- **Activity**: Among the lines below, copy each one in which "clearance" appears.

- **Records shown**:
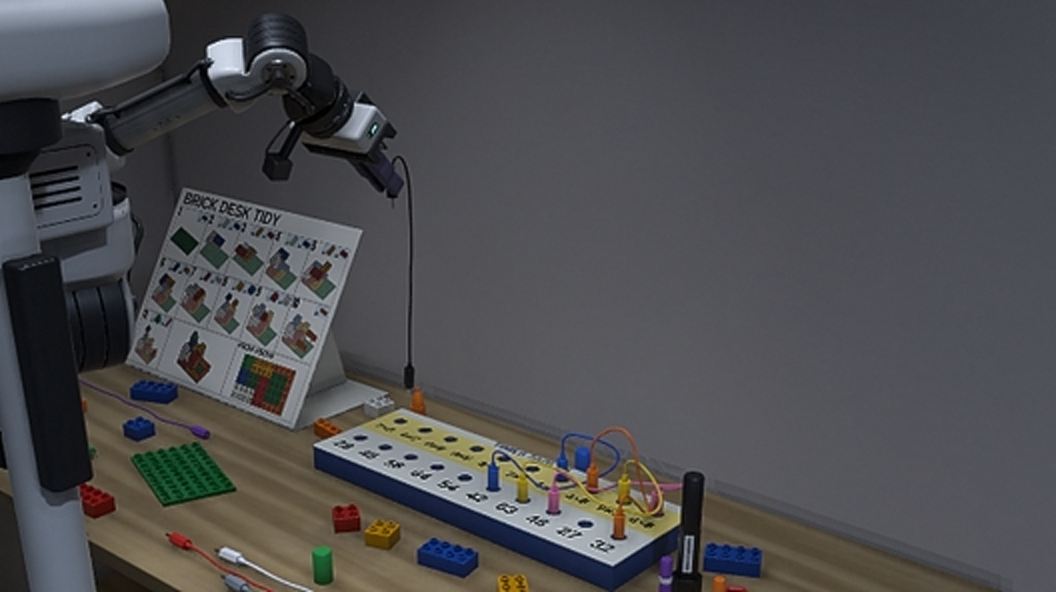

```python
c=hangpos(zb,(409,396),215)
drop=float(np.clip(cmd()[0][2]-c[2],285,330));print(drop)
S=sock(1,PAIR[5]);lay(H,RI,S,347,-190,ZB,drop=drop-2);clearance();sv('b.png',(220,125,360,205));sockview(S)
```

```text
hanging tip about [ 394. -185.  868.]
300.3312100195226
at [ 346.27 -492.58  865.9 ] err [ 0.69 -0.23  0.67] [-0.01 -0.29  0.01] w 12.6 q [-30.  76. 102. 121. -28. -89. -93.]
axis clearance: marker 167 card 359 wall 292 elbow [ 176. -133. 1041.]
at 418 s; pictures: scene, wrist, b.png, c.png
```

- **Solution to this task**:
S=sock(1,PAIR[5]);lay(H,RI,S,347,-190,ZB,drop=drop-2);clearance();sv('b.png',(220,125,360,205));sockview(S)
axis clearance: marker 167 card 359 wall 292 elbow [ 176. -133. 1041.]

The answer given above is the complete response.